Emanuel Lutchman in a 2013 mug shot. NYS Department of Corrections

An upstate jihadist acting under the direction of an overseas ISIS terrorist was busted by the feds a day before he planned to hack up New Year’s Eve revelers at a Rochester restaurant, officials said Thursday.

Emanuel Lutchman, 25, collared in an FBI sting involving three paid informants, was charged with attempting to provide material support to ISIS, according to a criminal complaint.

The “self-professed Muslim convert” claimed to have received instructions from an ISIS operative to unleash the machete mayhem at a bar-restaurant in the Rochester area.

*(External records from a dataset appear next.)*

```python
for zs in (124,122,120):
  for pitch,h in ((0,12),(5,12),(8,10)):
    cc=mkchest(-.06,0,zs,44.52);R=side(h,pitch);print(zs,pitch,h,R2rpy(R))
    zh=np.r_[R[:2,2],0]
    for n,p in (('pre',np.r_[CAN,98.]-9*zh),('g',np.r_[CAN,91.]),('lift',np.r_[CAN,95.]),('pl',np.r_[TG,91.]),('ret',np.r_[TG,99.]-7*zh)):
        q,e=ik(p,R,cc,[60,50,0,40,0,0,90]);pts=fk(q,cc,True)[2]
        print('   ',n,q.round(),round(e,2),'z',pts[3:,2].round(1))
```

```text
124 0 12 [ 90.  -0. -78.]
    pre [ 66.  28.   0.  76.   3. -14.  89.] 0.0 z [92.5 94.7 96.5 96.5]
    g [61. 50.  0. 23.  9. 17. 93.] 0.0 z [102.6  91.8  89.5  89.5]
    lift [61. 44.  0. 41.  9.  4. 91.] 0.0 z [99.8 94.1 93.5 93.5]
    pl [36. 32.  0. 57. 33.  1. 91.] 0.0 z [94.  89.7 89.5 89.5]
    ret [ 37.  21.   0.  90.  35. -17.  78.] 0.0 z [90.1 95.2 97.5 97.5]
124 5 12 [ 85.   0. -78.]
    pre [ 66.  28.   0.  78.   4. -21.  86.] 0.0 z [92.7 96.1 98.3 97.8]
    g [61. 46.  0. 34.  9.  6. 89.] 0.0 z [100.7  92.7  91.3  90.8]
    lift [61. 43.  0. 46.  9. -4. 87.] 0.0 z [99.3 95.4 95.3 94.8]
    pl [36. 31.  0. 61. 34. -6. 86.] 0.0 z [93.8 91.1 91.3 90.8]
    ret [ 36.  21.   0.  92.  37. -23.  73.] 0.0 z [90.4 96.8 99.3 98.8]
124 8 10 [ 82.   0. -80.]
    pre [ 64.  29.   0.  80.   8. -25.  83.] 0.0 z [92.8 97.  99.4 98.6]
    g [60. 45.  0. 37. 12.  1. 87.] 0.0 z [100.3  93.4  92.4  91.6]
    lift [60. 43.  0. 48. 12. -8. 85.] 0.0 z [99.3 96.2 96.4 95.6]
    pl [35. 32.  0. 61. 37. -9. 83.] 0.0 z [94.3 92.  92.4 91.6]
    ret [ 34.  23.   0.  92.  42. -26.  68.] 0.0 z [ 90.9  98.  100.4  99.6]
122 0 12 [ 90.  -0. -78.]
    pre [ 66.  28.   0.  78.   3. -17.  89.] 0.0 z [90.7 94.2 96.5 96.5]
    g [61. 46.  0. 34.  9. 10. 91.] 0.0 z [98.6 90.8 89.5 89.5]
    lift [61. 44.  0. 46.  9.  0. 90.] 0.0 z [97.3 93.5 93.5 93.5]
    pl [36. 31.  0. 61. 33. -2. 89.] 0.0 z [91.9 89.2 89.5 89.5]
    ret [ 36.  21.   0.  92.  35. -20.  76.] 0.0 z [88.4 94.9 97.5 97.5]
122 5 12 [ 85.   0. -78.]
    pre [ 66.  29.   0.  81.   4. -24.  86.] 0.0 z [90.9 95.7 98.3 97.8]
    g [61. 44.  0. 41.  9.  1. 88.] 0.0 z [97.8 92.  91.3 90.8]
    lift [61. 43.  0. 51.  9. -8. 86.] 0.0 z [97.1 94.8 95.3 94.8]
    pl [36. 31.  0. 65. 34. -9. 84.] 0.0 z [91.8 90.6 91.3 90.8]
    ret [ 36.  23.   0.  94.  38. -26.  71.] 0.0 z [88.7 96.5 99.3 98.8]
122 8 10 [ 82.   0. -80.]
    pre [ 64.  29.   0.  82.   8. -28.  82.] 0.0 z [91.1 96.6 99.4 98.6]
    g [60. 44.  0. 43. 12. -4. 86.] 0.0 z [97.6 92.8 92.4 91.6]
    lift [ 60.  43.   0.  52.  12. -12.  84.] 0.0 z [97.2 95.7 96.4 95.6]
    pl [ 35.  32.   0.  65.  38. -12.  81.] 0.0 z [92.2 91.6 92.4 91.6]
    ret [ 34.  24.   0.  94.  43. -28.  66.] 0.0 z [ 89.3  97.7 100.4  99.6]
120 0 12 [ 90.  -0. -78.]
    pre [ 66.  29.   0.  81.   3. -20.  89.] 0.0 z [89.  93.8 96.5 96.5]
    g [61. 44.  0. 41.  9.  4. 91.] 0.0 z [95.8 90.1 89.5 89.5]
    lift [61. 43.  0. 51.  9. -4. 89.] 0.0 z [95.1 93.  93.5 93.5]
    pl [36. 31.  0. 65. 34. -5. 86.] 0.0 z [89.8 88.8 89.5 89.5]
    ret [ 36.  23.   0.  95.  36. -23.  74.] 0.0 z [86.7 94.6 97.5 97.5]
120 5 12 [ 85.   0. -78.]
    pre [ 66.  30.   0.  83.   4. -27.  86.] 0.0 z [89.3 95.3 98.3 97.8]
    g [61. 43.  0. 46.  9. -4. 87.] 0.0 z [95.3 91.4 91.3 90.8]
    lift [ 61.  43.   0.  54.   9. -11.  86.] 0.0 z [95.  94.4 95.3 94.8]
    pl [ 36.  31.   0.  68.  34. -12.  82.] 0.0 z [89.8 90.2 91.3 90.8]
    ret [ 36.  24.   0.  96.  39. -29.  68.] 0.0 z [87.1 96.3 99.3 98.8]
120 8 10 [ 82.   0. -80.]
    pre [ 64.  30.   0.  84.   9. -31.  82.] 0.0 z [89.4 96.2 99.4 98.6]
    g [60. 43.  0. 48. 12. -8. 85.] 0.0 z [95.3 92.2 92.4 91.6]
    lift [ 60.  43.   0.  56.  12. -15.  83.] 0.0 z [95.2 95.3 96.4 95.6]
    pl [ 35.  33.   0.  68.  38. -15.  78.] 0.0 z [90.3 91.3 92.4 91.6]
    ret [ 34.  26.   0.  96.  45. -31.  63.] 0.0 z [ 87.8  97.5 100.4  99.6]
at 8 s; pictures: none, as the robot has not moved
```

He had no money, so one of the informants, pretending to be an accomplice, paid $40 at a Walmart to buy a machete, knives, ski masks, duct tape, ammonia, latex gloves and plastic ties, the complaint said.

Lutchman has a rap sheet dating back to 2006, when he was convicted of robbery.

The jihadi wannabe had been talking with the three confidential sources since November. Some of the conversations were recorded.

Lutchman “expressed his hatred for everything in America and his intention to make hijra [migration] and leave America,” the complaint said.

In recent days, he told an informant that he had communicated with an ISIS “brother” in Syria who told him that being in the group was “a dream come true,” the complaint said.

Lutchman told the informant that the ISIS thug told him he’d have to prove his allegiance to the group by praying regularly and planning a New Year’s Eve “operation,” the FBI said.

“New Year’s is here soon. Do operations and kill some kuffar [infidels],” the extremist told him.

“That’s what my plan, that’s on my mind, that’s all I been thinking about,” Lutcghman allegedly replied. “I’m getting amped up, to accept the fact that’s what I gotta do — ’cause I want to make hijra.”

On Wednesday, the feds arrested Lutchman in a car and recovered a cellphone video in which he swore allegiance to ISIS leader Abu Bakr al-Baghdadi and claimed responsibility for the planned attack, they said.